A survey I read not long ago said that 14 % of the UK’s workforce are bullied at work and 21% aware of bullying going on at their workplace. It reminded me of a few encounters I have had with office bullies, and how I dealt with them.
My first encounter with an office bully happened when I was working as part of a sales team and this new guy joined as Director. From day one we didn’t really hit it off. We were similar ages and had similar number of years’ experience and, to put it bluntly, he clearly had it in for me.
How many appointments did I have? It was never enough. What were my sales figures looking like? They were looking fine, despite him telling me about his ‘gut instinct’ telling him that they wouldn’t be (the quarter in question they were actually 12% up year on year, so much for his big fat gut!). Every week was the same. His questions never satisfactorily answered by me, with relentless criticism and questions about my ability ensuing.
Come review time, he told me he was setting me some ‘key tasks’, the majority of which were totally unreasonable and unachievable. No matter, he set them anyway, and when I failed to meet them he gave me a verbal warning.
Life carried on like this for a few months. More warnings and a lot of misery until one day whilst on holiday I told my wife I really didn’t want to go back to work. He had made my life so miserable that when I returned from my break I resigned the same day, despite not having another job to go to. In the meantime he had been busy behind my back turning a few colleagues and friends against me, telling them that I had been talking about them. I hadn’t, but that was his modus operandi. In short, he had won.

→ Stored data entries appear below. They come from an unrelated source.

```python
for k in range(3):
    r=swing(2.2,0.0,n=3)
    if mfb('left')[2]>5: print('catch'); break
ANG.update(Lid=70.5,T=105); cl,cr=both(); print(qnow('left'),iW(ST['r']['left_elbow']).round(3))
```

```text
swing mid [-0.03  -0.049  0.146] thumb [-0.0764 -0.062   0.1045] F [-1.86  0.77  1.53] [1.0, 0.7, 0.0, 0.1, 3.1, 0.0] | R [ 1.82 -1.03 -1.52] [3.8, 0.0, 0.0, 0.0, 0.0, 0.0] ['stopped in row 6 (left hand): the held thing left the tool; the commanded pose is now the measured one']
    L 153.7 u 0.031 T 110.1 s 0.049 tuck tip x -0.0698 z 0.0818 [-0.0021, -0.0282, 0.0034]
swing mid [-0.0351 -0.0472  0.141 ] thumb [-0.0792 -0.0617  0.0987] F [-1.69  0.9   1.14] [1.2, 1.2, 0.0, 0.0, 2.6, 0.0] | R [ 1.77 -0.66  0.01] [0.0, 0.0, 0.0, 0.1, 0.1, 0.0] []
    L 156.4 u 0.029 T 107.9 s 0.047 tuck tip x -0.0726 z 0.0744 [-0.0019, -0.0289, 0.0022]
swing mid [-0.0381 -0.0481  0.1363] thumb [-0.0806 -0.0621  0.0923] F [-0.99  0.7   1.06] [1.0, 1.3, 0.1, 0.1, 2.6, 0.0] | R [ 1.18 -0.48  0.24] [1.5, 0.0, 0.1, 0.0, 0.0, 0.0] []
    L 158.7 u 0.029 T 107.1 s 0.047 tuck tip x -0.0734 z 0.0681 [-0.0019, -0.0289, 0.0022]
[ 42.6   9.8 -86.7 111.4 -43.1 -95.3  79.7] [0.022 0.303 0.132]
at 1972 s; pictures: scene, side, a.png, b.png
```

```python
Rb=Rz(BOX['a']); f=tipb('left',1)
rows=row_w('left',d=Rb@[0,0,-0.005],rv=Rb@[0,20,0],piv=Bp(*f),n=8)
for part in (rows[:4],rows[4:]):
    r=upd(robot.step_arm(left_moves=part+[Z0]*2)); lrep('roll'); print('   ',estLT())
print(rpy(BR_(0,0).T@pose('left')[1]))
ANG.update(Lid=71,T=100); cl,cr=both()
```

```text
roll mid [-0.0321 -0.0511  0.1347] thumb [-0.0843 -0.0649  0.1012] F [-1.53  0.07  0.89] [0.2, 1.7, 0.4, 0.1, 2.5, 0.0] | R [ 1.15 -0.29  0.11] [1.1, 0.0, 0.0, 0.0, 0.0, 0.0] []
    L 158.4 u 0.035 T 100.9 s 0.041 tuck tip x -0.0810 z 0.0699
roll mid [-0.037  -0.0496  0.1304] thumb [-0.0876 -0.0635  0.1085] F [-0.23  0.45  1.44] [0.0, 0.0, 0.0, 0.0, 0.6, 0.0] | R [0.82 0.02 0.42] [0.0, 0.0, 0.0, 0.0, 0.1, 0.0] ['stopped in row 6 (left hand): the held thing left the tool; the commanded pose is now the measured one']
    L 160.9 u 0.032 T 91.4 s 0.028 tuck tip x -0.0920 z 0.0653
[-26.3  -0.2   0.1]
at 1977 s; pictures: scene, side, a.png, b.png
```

Fast-forward a few years and a chance conversation with a friend I hadn’t heard from for a while. She told me what she had been up to work wise and said that she was currently out of a job because ‘the last bloke I worked for was an absolute bastard’. She then described why her working life had become such a misery and, as she told me, I had a horrible sense of déjà vu.
I didn’t even have to ask her the man’s name. It was a different workplace, but the very same guy who had also forced me out of my job a few years earlier. Talk about coincidence!
From that day on, I vowed never to give in to office bullying.
Fortunately I have only come across two since and neither worked directly with me. Both were recruiters and both were clients.
One used to phone up and tell me exactly what he wanted. He didn’t ask for professional advice, he just told me what was what. If I tried to constructively question his demands or offer a constructive opinion he would say “I don’t want your opinion, I just want you to do it!’ I ended up asking him why he bothered using the services of an advertising agency. He’s still around today, no doubt as brash and unpleasant as ever.
The other instance was a recruiter who seemed to rule his office with a rod of iron. Whenever I went to see his company, the staff seemed to live in fear of this man. “Oh, David (not his real name) won’t like that” or “Oh don’t mention anything to David”. The man was seemingly a tyrant!
Anyway, tyrannical ‘Dave’ phoned me up one Thursday and barked that he wanted me down in the West Country (location changed, but it was a proper trek) for an 8am meeting on Monday. I apologised and said my diary was already full that day and could we make it another day? Dave then offered me Tuesday at the same time.
I gave it a moment’s thought and said to him “Eight? That means I’ll have to get up at about four in the morning to make that time”. “I know” Dave said. “Life’s a bitch isn’t it?” to which I replied “Life may be a bitch David, but I don’t get out of bed for anyone at 4am”. The line went quiet before a slightly flustered Dave retorted almost apologetically “Uh. Oh. Well, er, maybe, er, could you do 10.30?” I expect he took it out on a few of his staff later that day. After all, these kind of people tend to be serial.
The moral of the story is, you will, even if only once in your career, at some stage meet a bully in the workplace. My advice? Stand up to them, before they turn your life into a misery. After all, they’re just unloved puppies really, but puppy or not, they really shouldn’t be getting away with it in this day and age.